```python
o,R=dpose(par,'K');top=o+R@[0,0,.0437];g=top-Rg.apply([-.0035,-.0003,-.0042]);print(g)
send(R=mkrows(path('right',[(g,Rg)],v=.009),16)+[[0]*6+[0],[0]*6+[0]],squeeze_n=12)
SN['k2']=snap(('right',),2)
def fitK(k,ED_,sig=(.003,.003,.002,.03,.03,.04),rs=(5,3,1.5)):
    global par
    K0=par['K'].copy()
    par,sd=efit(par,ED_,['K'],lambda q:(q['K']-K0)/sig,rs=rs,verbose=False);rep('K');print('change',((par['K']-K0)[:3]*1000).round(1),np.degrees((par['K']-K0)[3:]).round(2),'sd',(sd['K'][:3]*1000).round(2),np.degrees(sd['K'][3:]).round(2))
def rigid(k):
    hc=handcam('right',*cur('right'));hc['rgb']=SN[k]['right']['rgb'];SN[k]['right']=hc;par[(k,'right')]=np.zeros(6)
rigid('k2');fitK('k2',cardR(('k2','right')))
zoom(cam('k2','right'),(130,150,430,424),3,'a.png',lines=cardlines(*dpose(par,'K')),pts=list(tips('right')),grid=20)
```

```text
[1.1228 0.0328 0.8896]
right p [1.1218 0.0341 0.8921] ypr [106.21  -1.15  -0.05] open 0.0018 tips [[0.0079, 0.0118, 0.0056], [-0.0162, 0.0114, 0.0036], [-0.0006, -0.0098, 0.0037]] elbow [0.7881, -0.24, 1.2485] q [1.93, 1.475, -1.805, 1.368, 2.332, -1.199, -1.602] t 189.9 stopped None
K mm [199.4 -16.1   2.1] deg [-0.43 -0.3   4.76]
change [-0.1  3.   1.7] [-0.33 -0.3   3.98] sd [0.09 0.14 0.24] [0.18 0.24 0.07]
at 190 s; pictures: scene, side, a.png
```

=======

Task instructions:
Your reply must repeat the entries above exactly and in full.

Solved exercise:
```python
o,R=dpose(par,'K');top=o+R@[0,0,.0437];g=top-Rg.apply([-.0035,-.0003,-.0042]);print(g)
send(R=mkrows(path('right',[(g,Rg)],v=.009),16)+[[0]*6+[0],[0]*6+[0]],squeeze_n=12)
SN['k2']=snap(('right',),2)
def fitK(k,ED_,sig=(.003,.003,.002,.03,.03,.04),rs=(5,3,1.5)):
    global par
    K0=par['K'].copy()
    par,sd=efit(par,ED_,['K'],lambda q:(q['K']-K0)/sig,rs=rs,verbose=False);rep('K');print('change',((par['K']-K0)[:3]*1000).round(1),np.degrees((par['K']-K0)[3:]).round(2),'sd',(sd['K'][:3]*1000).round(2),np.degrees(sd['K'][3:]).round(2))
def rigid(k):
    hc=handcam('right',*cur('right'));hc['rgb']=SN[k]['right']['rgb'];SN[k]['right']=hc;par[(k,'right')]=np.zeros(6)
rigid('k2');fitK('k2',cardR(('k2','right')))
zoom(cam('k2','right'),(130,150,430,424),3,'a.png',lines=cardlines(*dpose(par,'K')),pts=list(tips('right')),grid=20)
```

```text
[1.1228 0.0328 0.8896]
right p [1.1218 0.0341 0.8921] ypr [106.21  -1.15  -0.05] open 0.0018 tips [[0.0079, 0.0118, 0.0056], [-0.0162, 0.0114, 0.0036], [-0.0006, -0.0098, 0.0037]] elbow [0.7881, -0.24, 1.2485] q [1.93, 1.475, -1.805, 1.368, 2.332, -1.199, -1.602] t 189.9 stopped None
K mm [199.4 -16.1   2.1] deg [-0.43 -0.3   4.76]
change [-0.1  3.   1.7] [-0.33 -0.3   3.98] sd [0.09 0.14 0.24] [0.18 0.24 0.07]
at 190 s; pictures: scene, side, a.png
```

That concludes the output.